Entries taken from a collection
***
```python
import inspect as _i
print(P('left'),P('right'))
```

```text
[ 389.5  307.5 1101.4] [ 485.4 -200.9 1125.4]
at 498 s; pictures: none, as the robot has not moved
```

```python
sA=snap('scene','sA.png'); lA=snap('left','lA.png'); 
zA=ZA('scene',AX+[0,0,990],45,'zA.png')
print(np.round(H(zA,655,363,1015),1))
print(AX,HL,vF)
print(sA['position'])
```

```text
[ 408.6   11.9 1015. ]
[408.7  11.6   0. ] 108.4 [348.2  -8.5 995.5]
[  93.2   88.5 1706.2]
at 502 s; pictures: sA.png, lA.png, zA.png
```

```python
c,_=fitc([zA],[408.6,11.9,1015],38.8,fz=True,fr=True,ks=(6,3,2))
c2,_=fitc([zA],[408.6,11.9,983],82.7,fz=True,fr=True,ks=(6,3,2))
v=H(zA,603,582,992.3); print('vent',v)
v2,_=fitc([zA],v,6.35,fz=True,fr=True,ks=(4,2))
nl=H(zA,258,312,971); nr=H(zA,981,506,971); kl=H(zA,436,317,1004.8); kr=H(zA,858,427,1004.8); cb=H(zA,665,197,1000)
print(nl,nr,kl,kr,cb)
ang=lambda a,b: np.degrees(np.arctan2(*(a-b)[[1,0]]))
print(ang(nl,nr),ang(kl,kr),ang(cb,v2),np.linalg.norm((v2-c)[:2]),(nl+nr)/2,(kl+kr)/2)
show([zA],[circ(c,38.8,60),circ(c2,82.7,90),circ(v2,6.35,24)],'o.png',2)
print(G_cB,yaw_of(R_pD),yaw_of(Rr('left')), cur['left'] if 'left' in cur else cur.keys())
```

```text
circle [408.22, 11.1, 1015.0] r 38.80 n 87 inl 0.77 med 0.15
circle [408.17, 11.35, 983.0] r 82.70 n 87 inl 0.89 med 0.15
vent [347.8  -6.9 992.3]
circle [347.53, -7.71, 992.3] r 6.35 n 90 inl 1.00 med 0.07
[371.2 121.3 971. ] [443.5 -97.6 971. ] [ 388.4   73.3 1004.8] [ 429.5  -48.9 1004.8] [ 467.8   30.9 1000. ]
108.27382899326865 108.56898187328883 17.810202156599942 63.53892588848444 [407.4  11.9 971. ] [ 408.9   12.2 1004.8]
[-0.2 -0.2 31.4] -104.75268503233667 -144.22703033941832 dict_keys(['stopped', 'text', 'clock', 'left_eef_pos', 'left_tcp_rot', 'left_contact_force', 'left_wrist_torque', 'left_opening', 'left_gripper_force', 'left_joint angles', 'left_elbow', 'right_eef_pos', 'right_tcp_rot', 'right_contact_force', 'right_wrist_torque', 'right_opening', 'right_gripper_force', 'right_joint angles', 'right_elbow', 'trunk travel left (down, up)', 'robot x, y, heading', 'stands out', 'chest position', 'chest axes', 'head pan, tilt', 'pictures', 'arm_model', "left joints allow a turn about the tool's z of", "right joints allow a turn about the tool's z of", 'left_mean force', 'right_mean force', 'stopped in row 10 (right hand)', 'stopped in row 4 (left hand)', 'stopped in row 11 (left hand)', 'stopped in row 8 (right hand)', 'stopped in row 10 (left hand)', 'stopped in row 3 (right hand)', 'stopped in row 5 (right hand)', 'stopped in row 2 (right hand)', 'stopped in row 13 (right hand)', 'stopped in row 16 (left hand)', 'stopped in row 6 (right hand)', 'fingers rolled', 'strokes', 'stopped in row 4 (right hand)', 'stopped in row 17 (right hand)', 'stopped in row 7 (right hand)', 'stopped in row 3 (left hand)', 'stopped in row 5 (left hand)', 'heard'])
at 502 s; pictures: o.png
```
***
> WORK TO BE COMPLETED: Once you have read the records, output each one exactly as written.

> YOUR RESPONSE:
```python
import inspect as _i
print(P('left'),P('right'))
```

```text
[ 389.5  307.5 1101.4] [ 485.4 -200.9 1125.4]
at 498 s; pictures: none, as the robot has not moved
```

```python
sA=snap('scene','sA.png'); lA=snap('left','lA.png'); 
zA=ZA('scene',AX+[0,0,990],45,'zA.png')
print(np.round(H(zA,655,363,1015),1))
print(AX,HL,vF)
print(sA['position'])
```

```text
[ 408.6   11.9 1015. ]
[408.7  11.6   0. ] 108.4 [348.2  -8.5 995.5]
[  93.2   88.5 1706.2]
at 502 s; pictures: sA.png, lA.png, zA.png
```

```python
c,_=fitc([zA],[408.6,11.9,1015],38.8,fz=True,fr=True,ks=(6,3,2))
c2,_=fitc([zA],[408.6,11.9,983],82.7,fz=True,fr=True,ks=(6,3,2))
v=H(zA,603,582,992.3); print('vent',v)
v2,_=fitc([zA],v,6.35,fz=True,fr=True,ks=(4,2))
nl=H(zA,258,312,971); nr=H(zA,981,506,971); kl=H(zA,436,317,1004.8); kr=H(zA,858,427,1004.8); cb=H(zA,665,197,1000)
print(nl,nr,kl,kr,cb)
ang=lambda a,b: np.degrees(np.arctan2(*(a-b)[[1,0]]))
print(ang(nl,nr),ang(kl,kr),ang(cb,v2),np.linalg.norm((v2-c)[:2]),(nl+nr)/2,(kl+kr)/2)
show([zA],[circ(c,38.8,60),circ(c2,82.7,90),circ(v2,6.35,24)],'o.png',2)
print(G_cB,yaw_of(R_pD),yaw_of(Rr('left')), cur['left'] if 'left' in cur else cur.keys())
```

```text
circle [408.22, 11.1, 1015.0] r 38.80 n 87 inl 0.77 med 0.15
circle [408.17, 11.35, 983.0] r 82.70 n 87 inl 0.89 med 0.15
vent [347.8  -6.9 992.3]
circle [347.53, -7.71, 992.3] r 6.35 n 90 inl 1.00 med 0.07
[371.2 121.3 971. ] [443.5 -97.6 971. ] [ 388.4   73.3 1004.8] [ 429.5  -48.9 1004.8] [ 467.8   30.9 1000. ]
108.27382899326865 108.56898187328883 17.810202156599942 63.53892588848444 [407.4  11.9 971. ] [ 408.9   12.2 1004.8]
[-0.2 -0.2 31.4] -104.75268503233667 -144.22703033941832 dict_keys(['stopped', 'text', 'clock', 'left_eef_pos', 'left_tcp_rot', 'left_contact_force', 'left_wrist_torque', 'left_opening', 'left_gripper_force', 'left_joint angles', 'left_elbow', 'right_eef_pos', 'right_tcp_rot', 'right_contact_force', 'right_wrist_torque', 'right_opening', 'right_gripper_force', 'right_joint angles', 'right_elbow', 'trunk travel left (down, up)', 'robot x, y, heading', 'stands out', 'chest position', 'chest axes', 'head pan, tilt', 'pictures', 'arm_model', "left joints allow a turn about the tool's z of", "right joints allow a turn about the tool's z of", 'left_mean force', 'right_mean force', 'stopped in row 10 (right hand)', 'stopped in row 4 (left hand)', 'stopped in row 11 (left hand)', 'stopped in row 8 (right hand)', 'stopped in row 10 (left hand)', 'stopped in row 3 (right hand)', 'stopped in row 5 (right hand)', 'stopped in row 2 (right hand)', 'stopped in row 13 (right hand)', 'stopped in row 16 (left hand)', 'stopped in row 6 (right hand)', 'fingers rolled', 'strokes', 'stopped in row 4 (right hand)', 'stopped in row 17 (right hand)', 'stopped in row 7 (right hand)', 'stopped in row 3 (left hand)', 'stopped in row 5 (left hand)', 'heard'])
at 502 s; pictures: o.png
```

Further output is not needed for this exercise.